Roket Anda, bersama dengan rekan satu tim Anda, tidak akan merusak Anda, memungkinkan Anda bereksperimen dengan pengaturan waktu lompatan roket tanpa berakhir berantakan di lantai. Merangkai bidikan bersama pada dinding yang berdekatan juga membantu Anda melompat ke atas secara vertikal, yang dapat berarti perbedaan antara respawning atau tidak jika Anda keluar dari peta. Tetapi sementara Rocket Arena membuat tembakan keterampilan hampir sepele mudah dilakukan, itu juga tidak memberi Anda banyak alasan untuk menggunakannya. Di mana penembak lain menghargai risiko lompatan roket dengan keuntungan dari posisi peta, tata letak peta Rocket Arena dan gerakan karakter vertikal liberal membuatnya hampir tidak berarti dalam permainan momen-ke-momen. Lompatan roket masih memuaskan untuk dilakukan, tetapi tanpa keuntungan apa pun bagi mereka, tidak ada alasan untuk melakukannya.

Oleh karena itu, sebagian besar pertandingan bersifat langsung dan hanya satu catatan, tidak mendorong penggunaan strategi yang rumit untuk menang. Mode permainan yang berbeda memecah aksi monoton sampai batas tertentu, dengan Rocket Arena mengumpulkan semuanya di bawah daftar putar Arena tunggal. Di sini Anda bermain melalui beberapa jenis pertandingan multipemain yang umum, termasuk pertandingan kematian, kontrol titik, dan putaran bola roket saat menangkap bendera. Tidak ada yang menonjol karena sangat menarik dan tidak memanfaatkan penembakan berbasis roket dengan cara yang menyenangkan atau baru. Di luar Arena, Rocket Arena menawarkan playlist deathmatch langsung, permainan Ranked Arena, dan mode survival gelombang kooperatif yang dapat dilupakan.
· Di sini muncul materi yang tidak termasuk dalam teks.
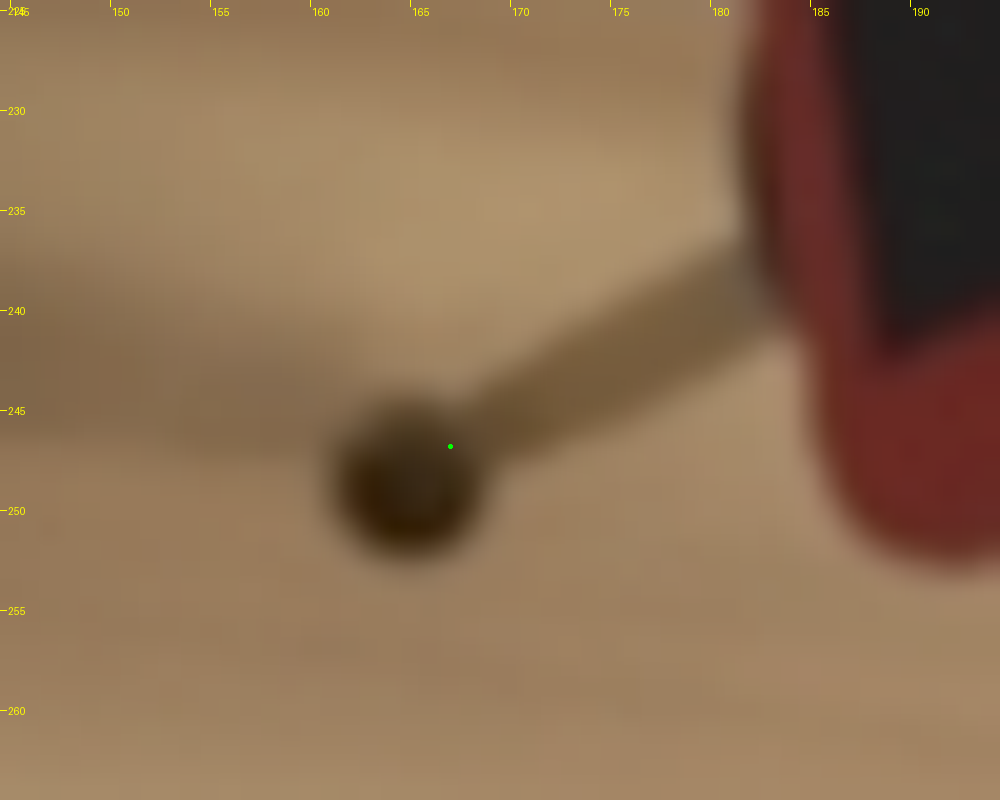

Rocket Arena memadukan perkembangan karakter tradisional dan beberapa ornamen dari penembak free-to-play, termasuk item kosmetik untuk dibeli melalui transaksi mikro dan tiket masuk musim dengan pembukaan kunci dalam game tambahan. Karakter baru dijanjikan untuk setiap musim baru permainan kompetitif, yang semuanya juga gratis untuk semua pemain. Ini juga menampilkan perkembangan karakter standar, dengan kosmetik tambahan seperti skin alternatif, spanduk, dan lebih banyak lagi yang terkunci di belakang level individu masing-masing karakter. Item yang memengaruhi alur game tidak dapat dibeli, dan hanya sedikit skin yang memerlukan uang dunia nyata atau sebagian besar mata uang dalam game yang Anda peroleh saat bermain. Manfaat karakter pasif dibuka terlepas dari level karakter individu, dan juga dapat dibagikan antar karakter. Mereka tidak

Pendekatan Rocket Arena untuk menjadi penembak yang lebih mudah didekati, dari karakternya yang penuh warna dan aneh hingga mekanisme peluncur roketnya yang pemaaf, membuatnya mudah untuk diapresiasi pada pandangan pertama. Perpaduan hingar bingar antara pemotretan berbasis ledakan dan kemampuan karakter yang mudah dipahami memungkinkan Anda mulai bersenang-senang dengan cepat, tetapi kurangnya kedalaman dan mode yang tidak menarik tidak menjaga momentum. Rocket Arena merongrong kail lompat roket utamanya dengan membuat strategi ini menjadi tidak berarti di antara mekanisme lainnya, dan penembakannya menjadi basi dalam prosesnya. Ada kesenangan terbatas yang bisa didapat dengan aksi penembakan yang hingar-bingar dan cepat, tetapi tidak memiliki daya tarik yang kuat.